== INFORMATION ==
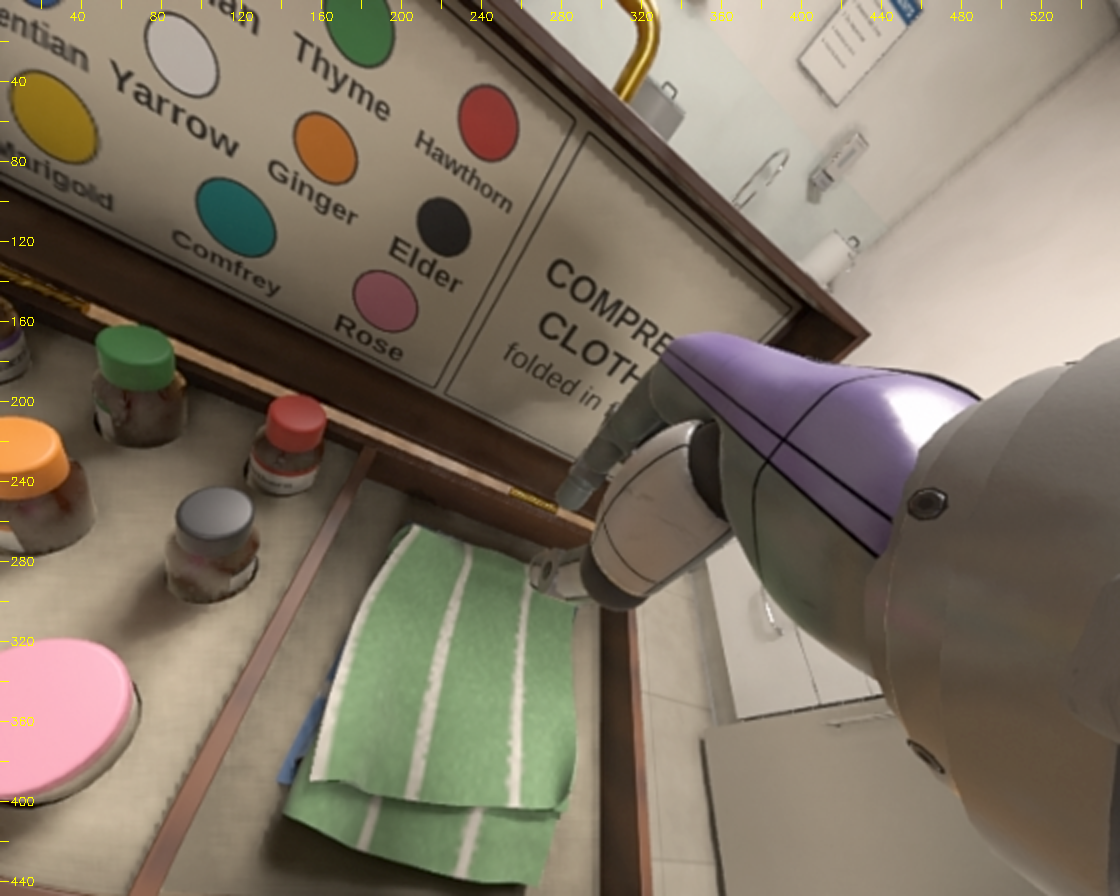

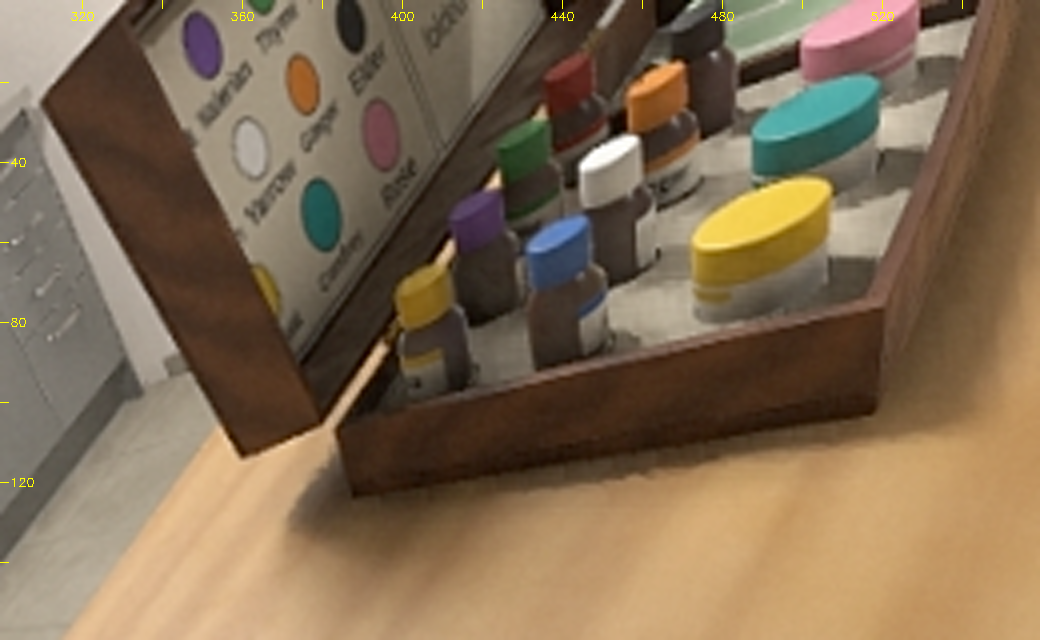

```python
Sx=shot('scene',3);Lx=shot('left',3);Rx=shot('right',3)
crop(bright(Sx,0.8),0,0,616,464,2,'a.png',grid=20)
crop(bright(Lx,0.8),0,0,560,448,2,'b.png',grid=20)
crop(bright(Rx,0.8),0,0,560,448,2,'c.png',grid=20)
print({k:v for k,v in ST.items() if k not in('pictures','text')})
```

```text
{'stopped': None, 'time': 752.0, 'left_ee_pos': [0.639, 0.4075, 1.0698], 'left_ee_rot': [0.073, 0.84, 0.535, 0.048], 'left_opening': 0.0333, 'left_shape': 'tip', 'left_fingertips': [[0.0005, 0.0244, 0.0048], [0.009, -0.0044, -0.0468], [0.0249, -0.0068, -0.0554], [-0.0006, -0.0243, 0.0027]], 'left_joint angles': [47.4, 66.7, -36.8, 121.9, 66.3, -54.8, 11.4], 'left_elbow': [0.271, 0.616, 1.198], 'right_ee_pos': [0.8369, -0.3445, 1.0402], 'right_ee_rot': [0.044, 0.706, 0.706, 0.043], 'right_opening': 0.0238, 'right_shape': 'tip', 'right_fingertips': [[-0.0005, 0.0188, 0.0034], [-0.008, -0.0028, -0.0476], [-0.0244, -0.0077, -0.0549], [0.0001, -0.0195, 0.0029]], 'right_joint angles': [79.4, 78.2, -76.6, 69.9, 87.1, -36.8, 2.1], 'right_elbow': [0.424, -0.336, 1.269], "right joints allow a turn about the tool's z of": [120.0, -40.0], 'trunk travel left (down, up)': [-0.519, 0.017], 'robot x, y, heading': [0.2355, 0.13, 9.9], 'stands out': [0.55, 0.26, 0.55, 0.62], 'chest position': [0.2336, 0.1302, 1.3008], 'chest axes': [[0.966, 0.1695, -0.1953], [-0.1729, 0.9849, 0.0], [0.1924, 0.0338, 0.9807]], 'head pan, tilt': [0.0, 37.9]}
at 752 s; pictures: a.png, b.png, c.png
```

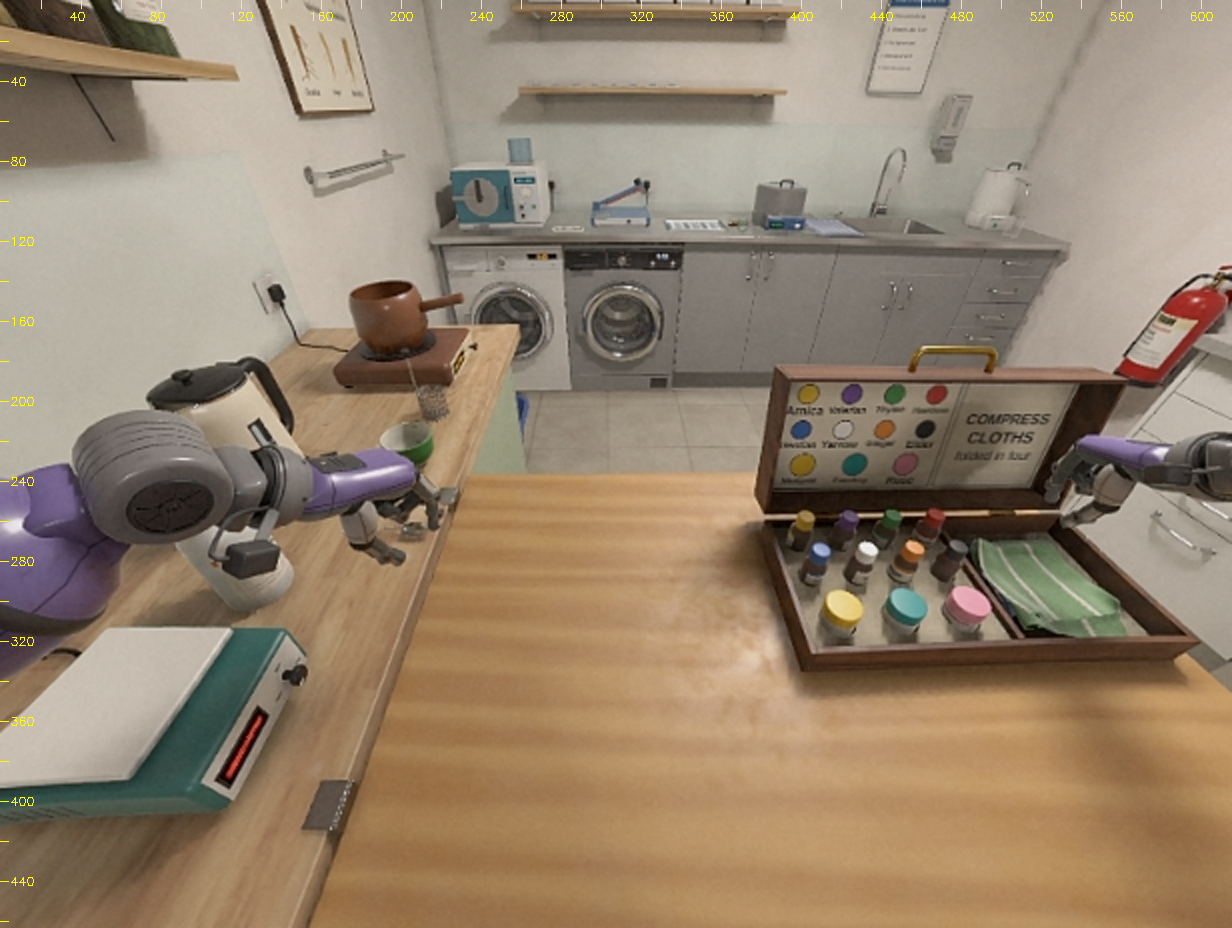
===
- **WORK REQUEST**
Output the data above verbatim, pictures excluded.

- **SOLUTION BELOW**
```python
Sx=shot('scene',3);Lx=shot('left',3);Rx=shot('right',3)
crop(bright(Sx,0.8),0,0,616,464,2,'a.png',grid=20)
crop(bright(Lx,0.8),0,0,560,448,2,'b.png',grid=20)
crop(bright(Rx,0.8),0,0,560,448,2,'c.png',grid=20)
print({k:v for k,v in ST.items() if k not in('pictures','text')})
```

```text
{'stopped': None, 'time': 752.0, 'left_ee_pos': [0.639, 0.4075, 1.0698], 'left_ee_rot': [0.073, 0.84, 0.535, 0.048], 'left_opening': 0.0333, 'left_shape': 'tip', 'left_fingertips': [[0.0005, 0.0244, 0.0048], [0.009, -0.0044, -0.0468], [0.0249, -0.0068, -0.0554], [-0.0006, -0.0243, 0.0027]], 'left_joint angles': [47.4, 66.7, -36.8, 121.9, 66.3, -54.8, 11.4], 'left_elbow': [0.271, 0.616, 1.198], 'right_ee_pos': [0.8369, -0.3445, 1.0402], 'right_ee_rot': [0.044, 0.706, 0.706, 0.043], 'right_opening': 0.0238, 'right_shape': 'tip', 'right_fingertips': [[-0.0005, 0.0188, 0.0034], [-0.008, -0.0028, -0.0476], [-0.0244, -0.0077, -0.0549], [0.0001, -0.0195, 0.0029]], 'right_joint angles': [79.4, 78.2, -76.6, 69.9, 87.1, -36.8, 2.1], 'right_elbow': [0.424, -0.336, 1.269], "right joints allow a turn about the tool's z of": [120.0, -40.0], 'trunk travel left (down, up)': [-0.519, 0.017], 'robot x, y, heading': [0.2355, 0.13, 9.9], 'stands out': [0.55, 0.26, 0.55, 0.62], 'chest position': [0.2336, 0.1302, 1.3008], 'chest axes': [[0.966, 0.1695, -0.1953], [-0.1729, 0.9849, 0.0], [0.1924, 0.0338, 0.9807]], 'head pan, tilt': [0.0, 37.9]}
at 752 s; pictures: a.png, b.png, c.png
```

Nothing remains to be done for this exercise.